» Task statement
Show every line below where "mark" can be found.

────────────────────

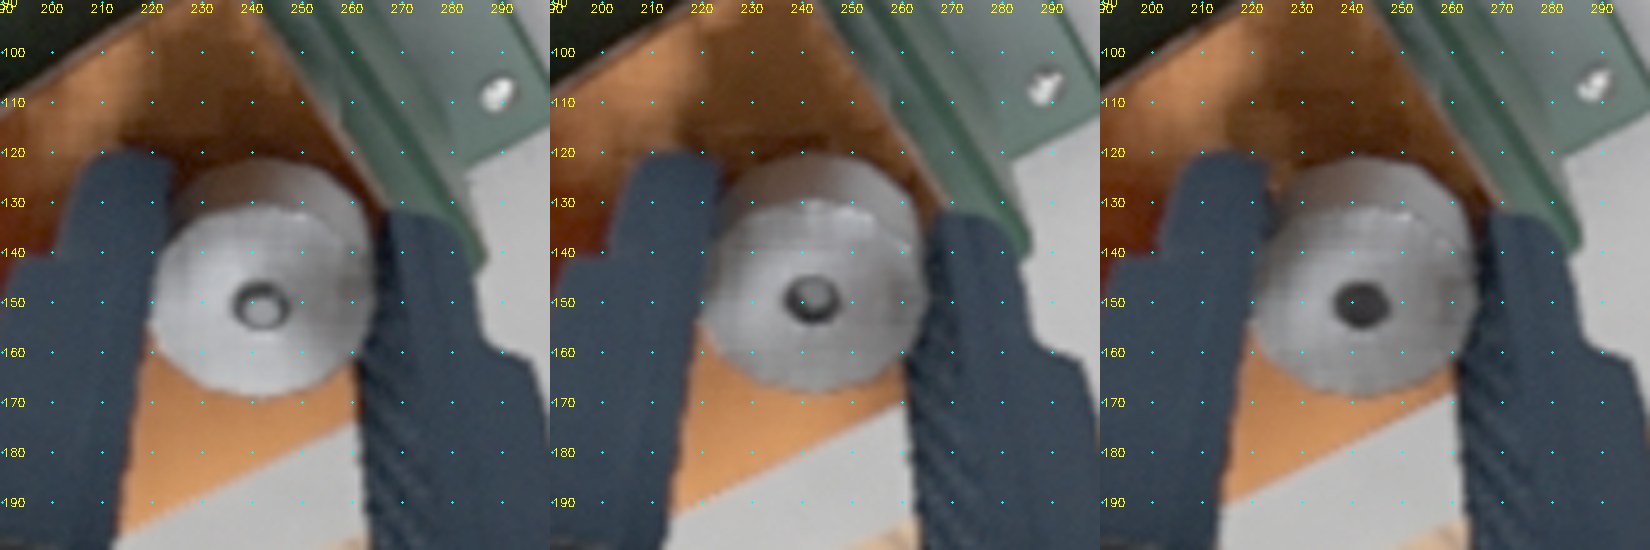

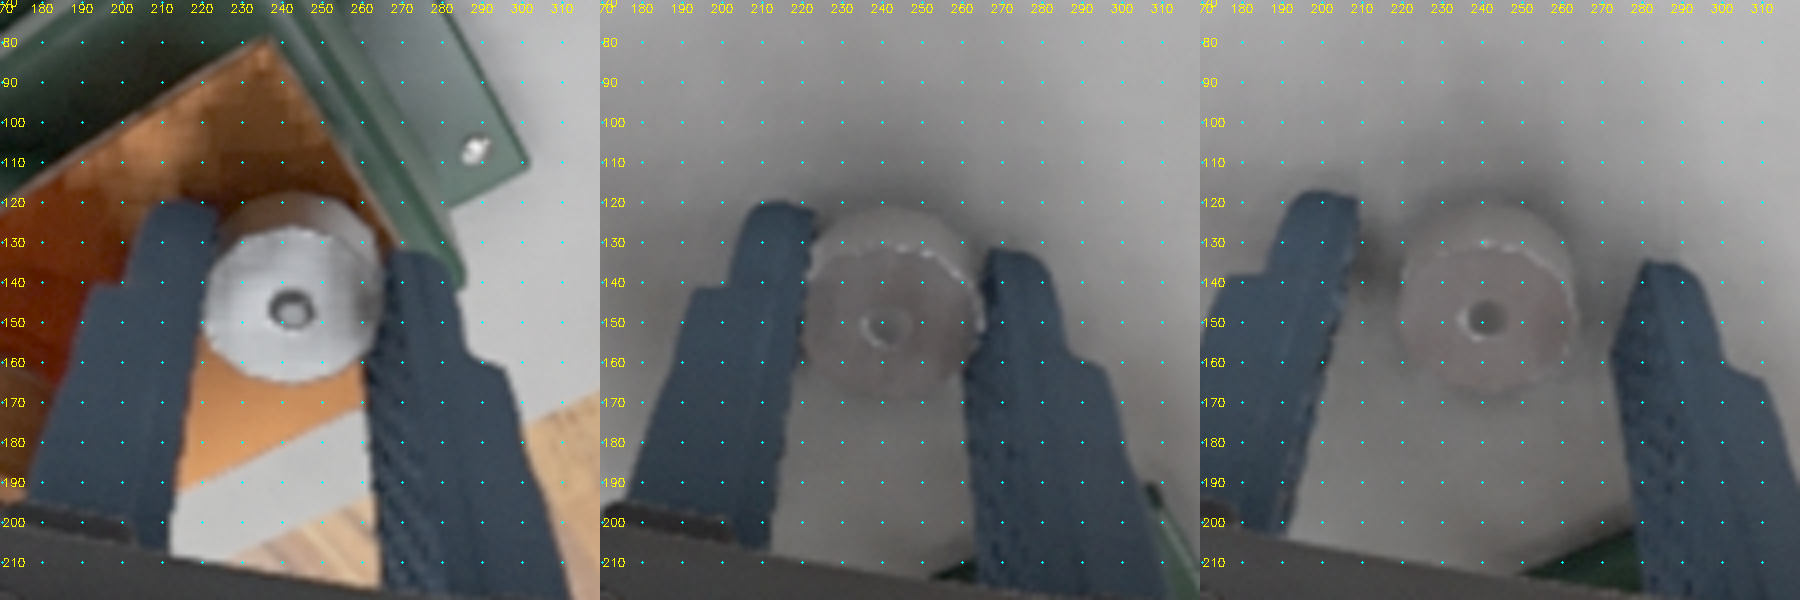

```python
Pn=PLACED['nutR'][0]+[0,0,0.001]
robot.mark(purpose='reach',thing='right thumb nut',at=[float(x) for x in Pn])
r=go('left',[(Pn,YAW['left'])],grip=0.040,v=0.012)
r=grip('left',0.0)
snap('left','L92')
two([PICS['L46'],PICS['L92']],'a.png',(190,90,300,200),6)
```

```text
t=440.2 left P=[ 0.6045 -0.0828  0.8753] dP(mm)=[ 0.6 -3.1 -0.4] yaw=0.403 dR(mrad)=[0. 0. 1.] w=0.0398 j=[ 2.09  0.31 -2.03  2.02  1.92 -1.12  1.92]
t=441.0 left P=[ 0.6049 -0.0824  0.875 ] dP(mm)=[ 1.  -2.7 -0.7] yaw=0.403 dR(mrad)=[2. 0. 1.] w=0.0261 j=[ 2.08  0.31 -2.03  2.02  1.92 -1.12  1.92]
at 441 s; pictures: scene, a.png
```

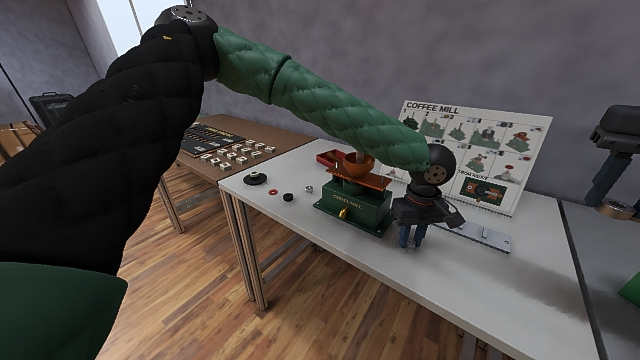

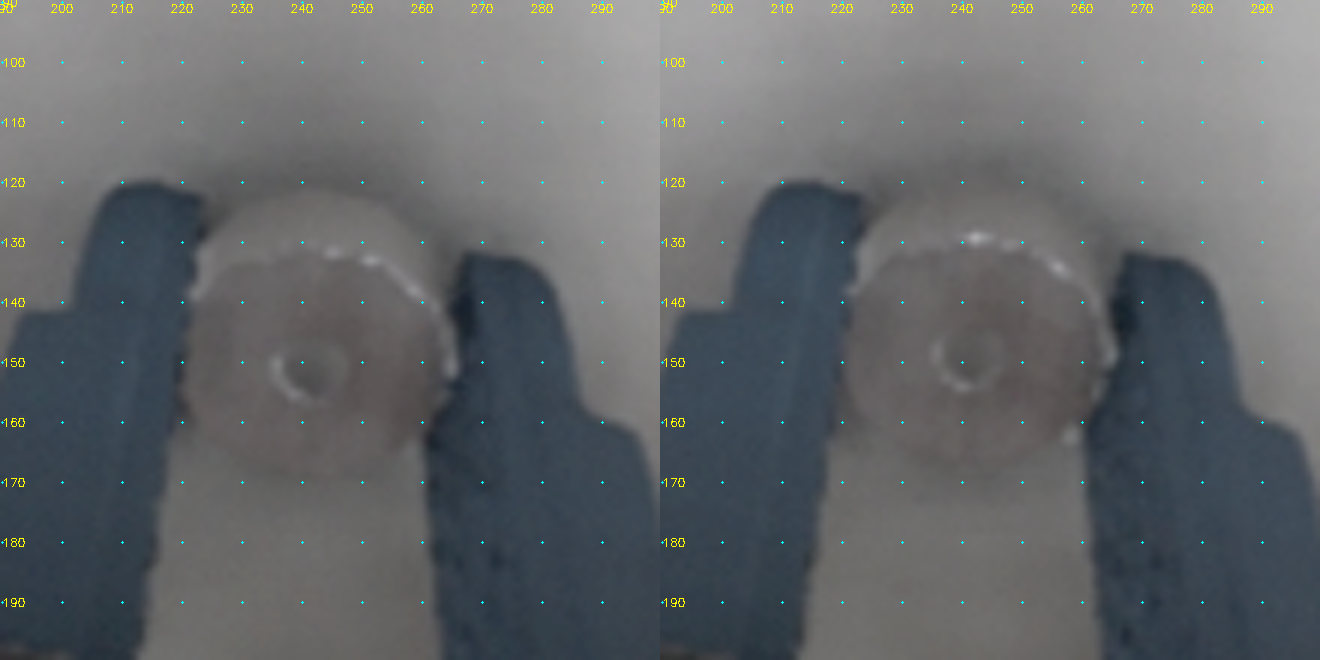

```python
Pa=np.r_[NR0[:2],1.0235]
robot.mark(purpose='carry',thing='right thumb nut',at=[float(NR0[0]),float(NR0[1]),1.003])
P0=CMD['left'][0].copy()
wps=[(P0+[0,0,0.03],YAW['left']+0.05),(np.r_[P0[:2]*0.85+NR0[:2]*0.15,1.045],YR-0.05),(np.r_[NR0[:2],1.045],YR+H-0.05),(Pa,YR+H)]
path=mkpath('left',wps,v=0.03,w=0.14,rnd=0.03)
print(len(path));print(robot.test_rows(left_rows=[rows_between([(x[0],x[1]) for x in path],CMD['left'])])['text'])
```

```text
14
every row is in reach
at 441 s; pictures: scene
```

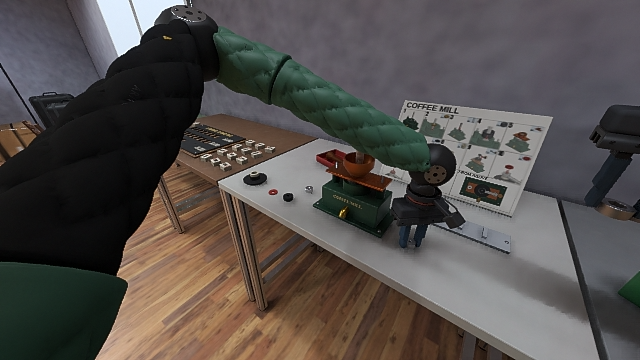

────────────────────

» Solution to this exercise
robot.mark(purpose='reach',thing='right thumb nut',at=[float(x) for x in Pn])
robot.mark(purpose='carry',thing='right thumb nut',at=[float(NR0[0]),float(NR0[1]),1.003])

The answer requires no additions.